There have been efforts by bodies like IP-XACT to standardize the IPs in a way of their definitions but still due to various EDA flows, tool choices due to historical reasons etc., an IP delivered by multiple IP vendors may not look same. It might require generation of some auxiliary views like IBIS views for IOs from spice, milkyway databases, and characterization at custom corners for analysis etc. which might not be available from an IP vendor as a default delivery option.
IP Qualification: Third step is the IP Qualification step which incorporates an exhaustive incoming IP inspection process that helps in finding any issues with the IP very early in the project design cycle. This approach provides lead-time for the IP vendor to fix any issues upfront, which might show up in the ASIC tape-out phase of the project. This process is required for the same reason most of these steps are in place, the later a bug or an issue involving IP is caught, the more costly fixing it becomes.
IP inspection encompasses checking the IP within itself and with the other IPs in the ASIC. When checking the IP within itself, it is important to perform checks related to IP compatibility with the technology process node selected in terms of mask layers, gate oxides etc. and IP compatibility with the used design flow.

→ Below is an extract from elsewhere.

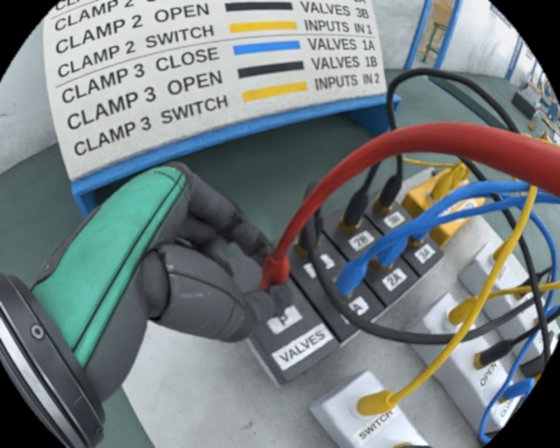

Checking the contents of IP delivery in terms of views completeness is another area that often gets missed. An agreement with an IP vendor might only cover basic views for the RTL to GDSII flow but there can be a requirement of specific views like IBIS models for IO libraries to do system level simulations.
Fig 4. IP Qualification Process
These might come at additional time and cost. Also, there can be the case of an IP view/model having been generated using a flow from one EDA vendor, where it may not seamlessly work with another. Issues like these have the potential to negatively impact the project if not identified early.
Fig 5. Relative Cost of fixing IP with design cycle
IP Integration is the last step in the chain though it pretty much runs throughout the program until the tapeout. This step is one of the areas which is constantly evolving. When new IPs/vendors are used in a design this process becomes more tedious. To tackle this task, various IP checklists and integration reviews should be deployed. These should be updated regularly to make sure all the aspects of Integration like Timing, DFT, Physical Design, Package are addressed for each IP. These checklists should carry a lot of know-how from the experience of the other design in terms of best practices and recommendations based on the silicon performance.
There are various requirements that each IP vendor provides on how to use the IP—should these requirements not be met, the successful IP integration may be hampered. Also, as part of the process IP vendors should do the final reviews and make sure that it satisfies all the requirements. One area that requires attention when managing multiple IP vendors is the understanding of ESD compliance for the entire chip. IP vendors will guarantee ESD targets only for their individual IPs and have tested ESD compliance for the IPs only in their own testchip environment. IP integration should incorporate specific ESD reviews and analysis for the various IPs integrated on a design to mitigate this risk during the Physical Design phase of the project. Overall with this process there should be significant savings for the companies in terms of last-minute ECOs and metal re-spins by catching some of the issues very early on in the process.
Achieving a first-time-right SoC design depends greatly on IP Selection, Procurement, Qualification and Integration processes and methodologies. Ensuring that the IP as used in the SoC will ultimately meet all requirements is a highly complex task that requires a dedicated, expert team with an explicit focus and responsibility to this task. At Open-Silicon, we have a dedicated IP Application Engineering team which is responsible for taking care of the whole process described in this paper. Open-Silicon’s IP experts work continuously with customers and IP vendors to make sure all the requirements are met and IPs are successfully integrated in the design.